A criação dos direitos
Quando a democracia foi inventada pelos atenienses,
criou-se a tradição democrática como instituição de três
direitos fundamentais que definiam o cidadão: igualdade, liberdade e participação no
poder. Igualdade significava: perante as leis e os costumes da polis, todos os cidadãos
possuem os mesmos direitos e devem ser tratados da mesma maneira. Por esse motivo,
Aristóteles afirmava que a primeira tarefa da justiça era igualar os desiguais, seja pela
redistribuição da riqueza social, seja pela garantia de participação no governo. Também
pelo mesmo motivo, Marx afirmava que a igualdade só se tornaria um direito concreto
quando não houvesse escravos, servos e assalariados explorados, mas fosse dado a
cada um segundo suas necessidades e segundo seu trabalho.

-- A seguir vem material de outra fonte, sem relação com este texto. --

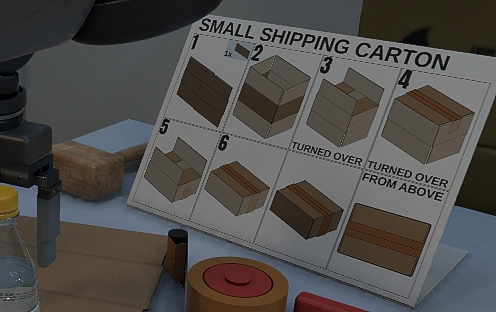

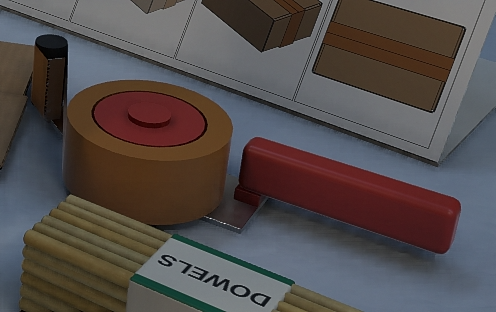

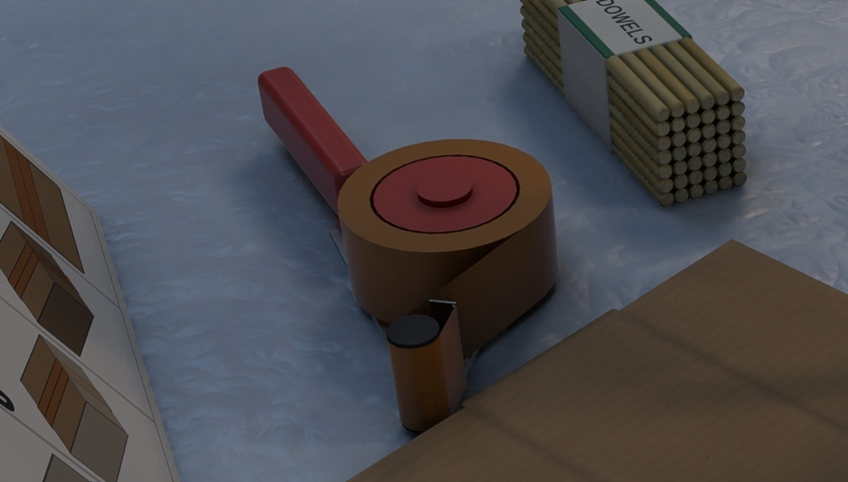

A observação de Aristóteles e, depois, a de Marx indicam algo preciso: a mera
declaração do direito à igualdade não faz existir os iguais, mas abre o campo para a
criação da igualdade, através das exigências e demandas dos sujeitos sociais. Em
outras palavras, declarado o direito à igualdade, a sociedade pode instituir formas de
reivindicação para criá-lo como direito real.

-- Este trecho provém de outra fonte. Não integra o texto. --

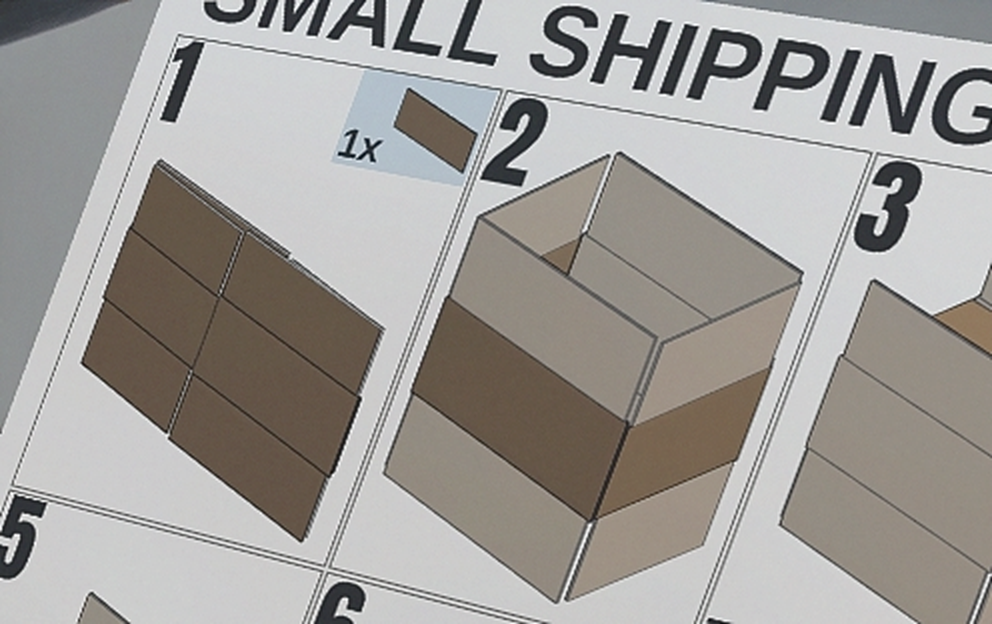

Liberdade significava: todo cidadão tem o direito de expor em público seus
interesses e suas opiniões, vê-los debatidos pelos demais e aprovados ou rejeitados
pela maioria, devendo acatar a decisão tomada publicamente. Na modernidade, com a
Revolução Inglesa de 1644 e a Revolução Francesa de 1789, o direito à liberdade
ampliou-se. Além da liberdade de pensamento e de expressão, passou a significar o
direito à independência para escolher o ofício, o local de moradia, o tipo de educação, o
cônjuge, em suma, a recusa das hierarquias fixas, supostamente divinas ou naturais.
Acrescentou-se, em 1789, um direito de enorme importância, qual seja, o de
que todo indivíduo é inocente até prova em contrário, que a prova deve ser estabelecida
perante um tribunal e que a liberação ou punição devem ser dadas segundo a lei. Com
os movimentos socialistas, a luta social por liberdade ampliou ainda mais esse direito,
acrescentando-lhe o direito de lutar contra todas as formas de tirania, censura e tortura e
contra todas as formas de exploração e dominação social, econômica, cultural e política.
Observamos aqui o mesmo que na igualdade: a simples declaração do direito à
liberdade não a institui concretamente, mas abre o campo histórico para a criação desse
direito pela práxis humana.
Participação no poder significava: todos os cidadãos têm o direito de participar
das discussões e deliberações públicas da polis, votando ou revogando decisões. Esse
direito possuía um significado muito preciso. Nele afirmava-se que, do ponto de vista
político, todos os cidadãos têm competência para opinar e decidir, pois a política não é
uma questão técnica (eficácia administrativa e militar) nem científica (conhecimentos
especializados sobre administração e guerra), mas ação coletiva, isto é, decisão coletiva
quanto aos interesses e direitos da própria polis.
A democracia ateniense, como se vê, era direta. A moderna, porém, é
representativa. O direito à participação tornou-se, portanto, indireto, através da escolha
de representantes. Ao contrário dos outros dois direitos, este último parece ter sofrido
diminuição em lugar de ampliação. Essa aparência é falsa e verdadeira.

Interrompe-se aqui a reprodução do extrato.